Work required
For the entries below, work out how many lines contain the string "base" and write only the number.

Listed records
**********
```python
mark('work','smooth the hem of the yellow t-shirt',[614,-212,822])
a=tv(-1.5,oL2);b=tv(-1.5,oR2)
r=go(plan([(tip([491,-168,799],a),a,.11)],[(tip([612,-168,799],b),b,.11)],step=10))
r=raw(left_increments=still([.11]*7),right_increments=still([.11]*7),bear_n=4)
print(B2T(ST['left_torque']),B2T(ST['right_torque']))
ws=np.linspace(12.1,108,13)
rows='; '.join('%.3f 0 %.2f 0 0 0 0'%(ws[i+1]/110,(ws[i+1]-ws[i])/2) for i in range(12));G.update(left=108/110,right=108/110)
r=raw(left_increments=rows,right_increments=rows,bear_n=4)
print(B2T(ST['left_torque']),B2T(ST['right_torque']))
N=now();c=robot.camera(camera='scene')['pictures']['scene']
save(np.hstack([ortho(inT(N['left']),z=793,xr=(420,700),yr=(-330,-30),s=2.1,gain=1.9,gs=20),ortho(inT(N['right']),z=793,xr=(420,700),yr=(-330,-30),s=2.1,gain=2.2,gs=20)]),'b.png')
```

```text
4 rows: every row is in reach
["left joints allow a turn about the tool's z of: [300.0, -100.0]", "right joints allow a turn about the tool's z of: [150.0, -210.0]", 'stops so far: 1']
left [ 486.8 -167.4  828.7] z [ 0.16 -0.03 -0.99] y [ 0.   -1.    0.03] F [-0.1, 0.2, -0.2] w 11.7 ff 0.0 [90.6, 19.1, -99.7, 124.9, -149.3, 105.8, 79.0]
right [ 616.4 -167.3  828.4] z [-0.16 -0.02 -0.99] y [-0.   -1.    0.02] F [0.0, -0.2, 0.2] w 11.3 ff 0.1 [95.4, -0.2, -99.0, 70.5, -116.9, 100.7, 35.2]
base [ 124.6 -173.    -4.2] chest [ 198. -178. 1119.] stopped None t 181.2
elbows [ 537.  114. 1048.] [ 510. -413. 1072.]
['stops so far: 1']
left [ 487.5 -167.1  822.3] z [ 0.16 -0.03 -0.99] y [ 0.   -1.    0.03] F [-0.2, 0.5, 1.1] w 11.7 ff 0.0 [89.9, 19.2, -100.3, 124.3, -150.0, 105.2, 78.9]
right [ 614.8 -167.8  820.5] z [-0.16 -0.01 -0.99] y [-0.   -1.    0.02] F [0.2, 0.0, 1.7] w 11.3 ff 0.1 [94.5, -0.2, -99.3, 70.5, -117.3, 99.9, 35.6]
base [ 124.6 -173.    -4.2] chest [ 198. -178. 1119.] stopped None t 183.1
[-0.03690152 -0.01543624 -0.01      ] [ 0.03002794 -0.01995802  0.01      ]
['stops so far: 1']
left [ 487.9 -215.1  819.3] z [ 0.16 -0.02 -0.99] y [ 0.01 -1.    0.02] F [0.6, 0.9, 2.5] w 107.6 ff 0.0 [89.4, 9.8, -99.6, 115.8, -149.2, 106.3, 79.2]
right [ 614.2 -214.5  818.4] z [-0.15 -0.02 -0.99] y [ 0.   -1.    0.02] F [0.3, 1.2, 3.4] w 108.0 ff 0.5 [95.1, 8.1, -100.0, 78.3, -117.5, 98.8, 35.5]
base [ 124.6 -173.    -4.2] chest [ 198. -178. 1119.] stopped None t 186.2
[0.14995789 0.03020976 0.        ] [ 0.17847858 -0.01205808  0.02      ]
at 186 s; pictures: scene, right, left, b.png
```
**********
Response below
3